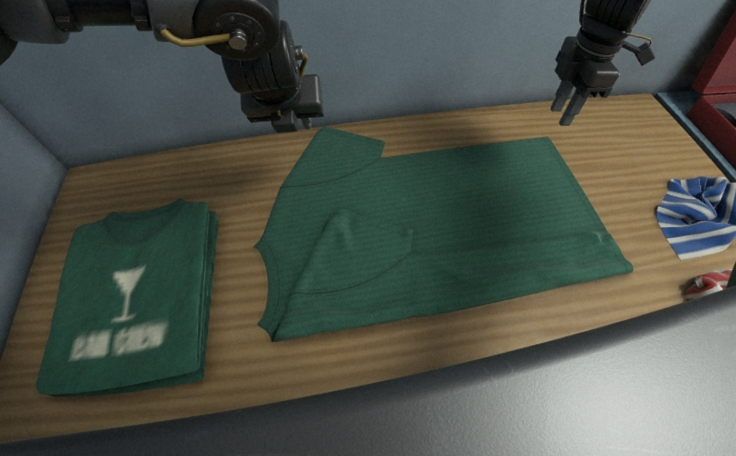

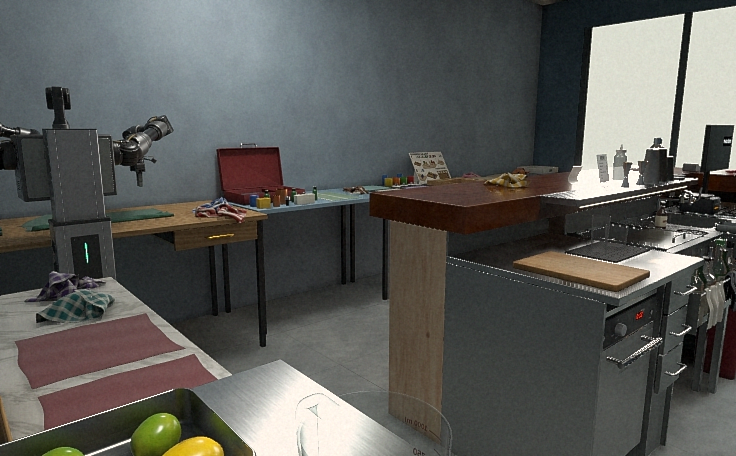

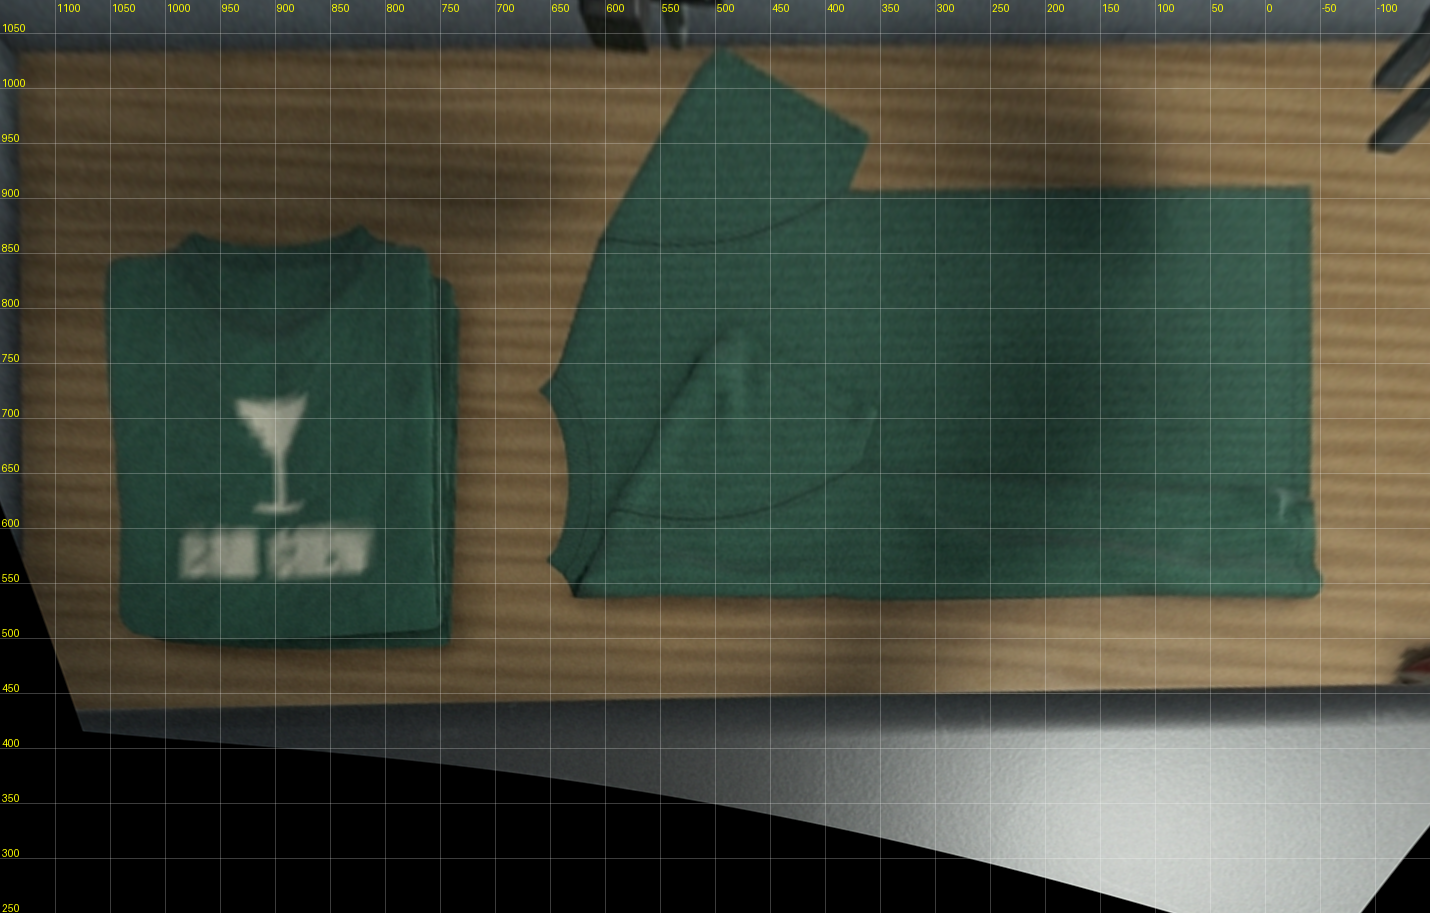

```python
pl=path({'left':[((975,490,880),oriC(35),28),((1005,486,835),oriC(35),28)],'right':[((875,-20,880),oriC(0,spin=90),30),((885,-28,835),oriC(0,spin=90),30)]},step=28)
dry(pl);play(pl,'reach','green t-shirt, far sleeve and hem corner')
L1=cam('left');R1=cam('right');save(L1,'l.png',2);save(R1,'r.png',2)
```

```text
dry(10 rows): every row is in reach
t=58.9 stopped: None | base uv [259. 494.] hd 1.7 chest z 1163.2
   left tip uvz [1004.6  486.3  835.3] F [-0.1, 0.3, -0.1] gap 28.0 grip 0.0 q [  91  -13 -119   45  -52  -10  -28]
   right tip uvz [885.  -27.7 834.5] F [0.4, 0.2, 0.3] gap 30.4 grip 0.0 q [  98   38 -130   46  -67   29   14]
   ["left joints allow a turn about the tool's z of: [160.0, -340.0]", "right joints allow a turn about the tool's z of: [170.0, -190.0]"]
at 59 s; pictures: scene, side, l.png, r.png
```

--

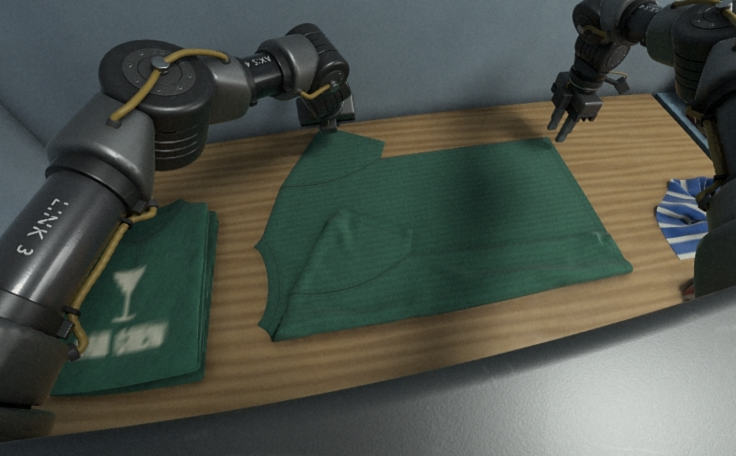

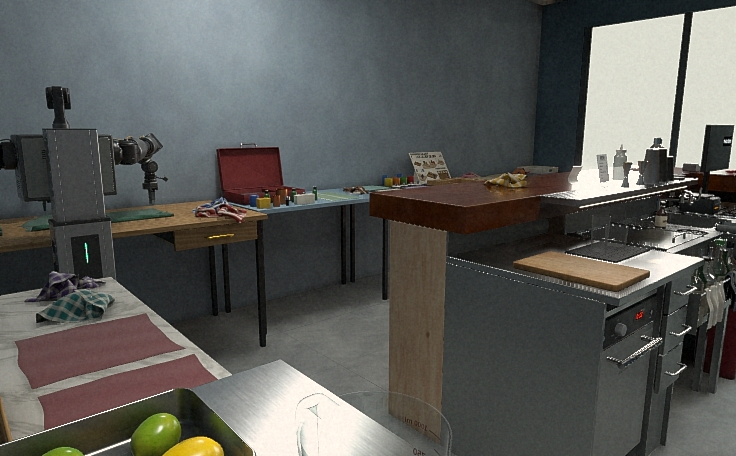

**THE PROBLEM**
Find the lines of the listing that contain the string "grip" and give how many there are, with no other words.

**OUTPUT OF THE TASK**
2